Little princess, of Brooklyn - 3


Première, deuxième parties.

- Dis-donc, Strelli, qu'est-ce que tu crois que t'es en train de faire ?

- Je rentre chez moi, patron, il est sept heures.

- Quoi ! Tu ne quittes pas le bar avant que tout soit en ordre. Il y a un nouveau fût de Guinness à mettre en perce, il reste des verres à laver, et tu dois faire la caisse.

- Jane s'en chargera, patron. J'ai fait mes heures et ma fille va m'attendre.

- Pas question, c'est pas à Jane de faire ton boulot. La presse du matin va commencer et elle aura autre chose à foutre.
Et ramène pas ta gosse sur le tapis : c'est pas mon problème.
Si t'étais pas aussi nul, ta femme t'aurait pas quitté et tu serais pas obligé de laisser ta gosse toute seule la nuit. Tu sais quoi ? T'es vraiment le roi des cons, Strelli. J'ai jamais compris ce qu'elle t'avait trouvé, ta femme ; avec son beau petit cul, elle aurait pu se taper n'importe qui.

- Vous n'avez pas le droit de me parler comme ça !

- Tu te trompes, mon vieux. J'ai absolument tous les droits. Si t'es pas content, il y en a dix qui attendent pour prendre ta place. Tiens, tu devrais me remercier de garder un type comme toi ; le business marcherait bien mieux si j'avais un barman un peu capable.
Tu sais pourquoi je te garde, Strelli ?

- Non vraiment, je me le demande, patron.

- A cause de ta femme Strelli. Si tu te retrouvais à la rue, elle serait obligée de payer pour la gosse, et ça n'arrangerait pas mes affaires, parce qu'elle augmenterait encore ses tarifs. Et moi, j'ai pas envie que son beau petit cul devienne trop cher, j'ai encore envie d'en profiter, hahaha.

- Espèce d'ordure !

- Reste à ta place, Strelli ! Chacun à sa place.

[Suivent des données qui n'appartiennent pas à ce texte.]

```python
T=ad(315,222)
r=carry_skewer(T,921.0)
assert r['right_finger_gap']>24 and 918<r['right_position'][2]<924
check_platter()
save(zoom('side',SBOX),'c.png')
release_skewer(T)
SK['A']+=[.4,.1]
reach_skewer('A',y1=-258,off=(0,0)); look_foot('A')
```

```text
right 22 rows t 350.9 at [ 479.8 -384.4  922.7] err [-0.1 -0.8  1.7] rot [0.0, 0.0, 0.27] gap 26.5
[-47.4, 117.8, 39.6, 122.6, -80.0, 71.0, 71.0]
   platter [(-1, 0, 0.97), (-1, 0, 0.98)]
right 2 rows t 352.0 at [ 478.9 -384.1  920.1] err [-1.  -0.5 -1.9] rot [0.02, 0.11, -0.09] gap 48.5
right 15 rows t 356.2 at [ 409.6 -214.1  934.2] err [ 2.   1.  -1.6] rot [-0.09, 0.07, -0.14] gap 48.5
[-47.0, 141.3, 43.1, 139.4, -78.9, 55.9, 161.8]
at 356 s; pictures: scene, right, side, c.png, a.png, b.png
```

Toi, tu continues à bosser en fermant ta gueule, et moi, je continue à baiser ta femme, haha !
Allez, casse-toi, maintenant, je t'ai assez vu.

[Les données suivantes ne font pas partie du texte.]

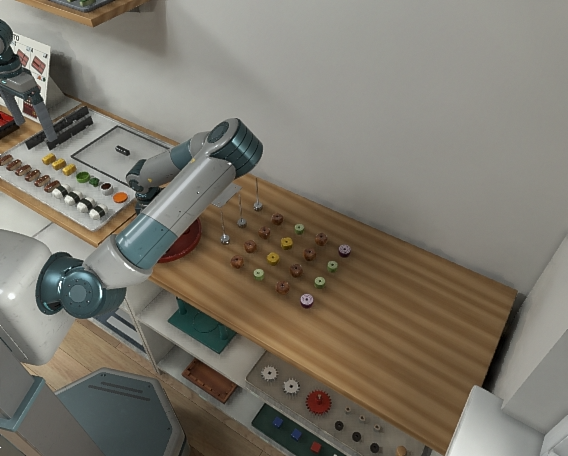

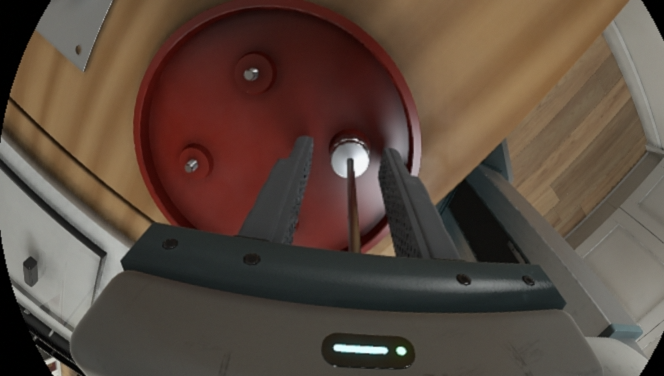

Tony a attrapé son manteau et est sorti dans la rue. Il a choisi de rentrer en marchant, ça lui calmerait les nerfs.
Vraiment, il rêvait de lui écraser la tête, à cette ordure, mais il ne pouvait rien faire, rien ! Il avait besoin de ce job. Et il savait que son patron le garderait, ça l'amusait trop de l'humilier, il ne se priverait jamais de ce plaisir. Il avait bien cherché ailleurs plusieurs fois, mais c'était vrai, les gens se battaient pour le moindre boulot sous-payé. Tout ce qu'on pouvait trouver, c'étaient des emplois éreintants, comme docker, ou dangereux, comme laveur de vitre. Finalement, le boulot de serveur était assez peinard. Le patron n'était pas très souvent là, et il s'entendait bien avec Jeanne.

Le pire, c'est qu'il avait raison, son patron. Il était vraiment le roi des cons.
Comment est-ce qu'il avait pu laisser les choses si mal tourner avec sa femme ?
Quand ils s'étaient connus, il était encore étudiant à la Fac. Il était sûr de lui, l'avenir était plein de promesses. N'empêche, le jour où il l'avait demandée en mariage, il avait été tout surpris et un peu gêné qu'elle dise oui ; comme s'il s'appropriait une chose à laquelle il n'avait pas droit. C'était une sorte d'apothéose ; après ça, les choses n'avaient fait qu'empirer. Il avait raté ses examens et perdu sa bourse. Sa mère était morte. Il avait du chercher du travail, mais sans diplôme, il ne trouvait que des travaux lourds, et il n'était pas fait pour ça. Il avait bien essayé de suivre des cours du soir, mais il rentrait tellement épuisé du boulot qu'il était incapable de se concentrer. Sa femme avait d'autres rêves, et si elle l'avait soutenu au début, il avait senti qu'elle s'éloignait peu à peu de lui.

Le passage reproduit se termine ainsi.